Coacervates as a subcutaneous drug delivery system


Subcutaneous administration are a widely used practice in clinical medicine today. Particularly the fast growing numbers of biomolecular drugs e.g. antibodies, human growth hormone and insulin with limited oral bioavailability are administrated through the subcutaneous route. There are several formulations for delivering these drugs, the most common being solutions, suspensions and emulsions. One less explored formulation method that is promising both for immediate release and modified release formulations are coacervates. Coacervates can be defines as a highly concentrated liquid phase, and are able to contain higher concentrations than regular solutions. Coacervates are often a mixture of a charged polymer called a polyelectrolyte and a drug molecule.

Project description:
In this project you will work with developing new coacervate formulations by mixing different non-toxic polyelectrolytes e.g.
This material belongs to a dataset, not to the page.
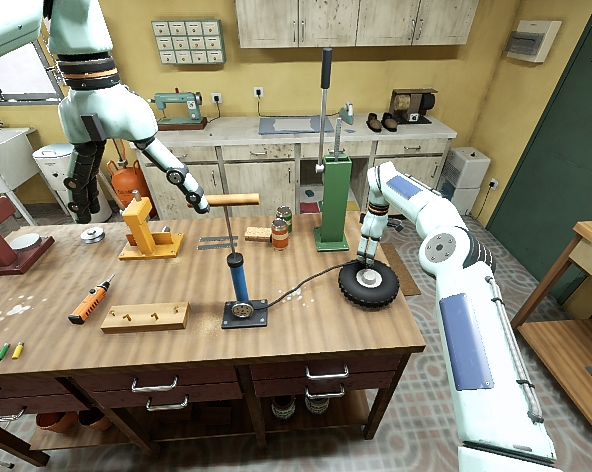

Hyaluronic acid, Carboxymethyl cellulose with relevant drugs. Then modify the physicochemical parameters in these mixtures such as pH, ionic strength and proportions of components to create stable coacervates suitable for subcutaneous injection. Finally you will test the release of drugs from these coacervates into release mediums mimicking the subcutaneous tissue by utilizing UV-spectroscopy.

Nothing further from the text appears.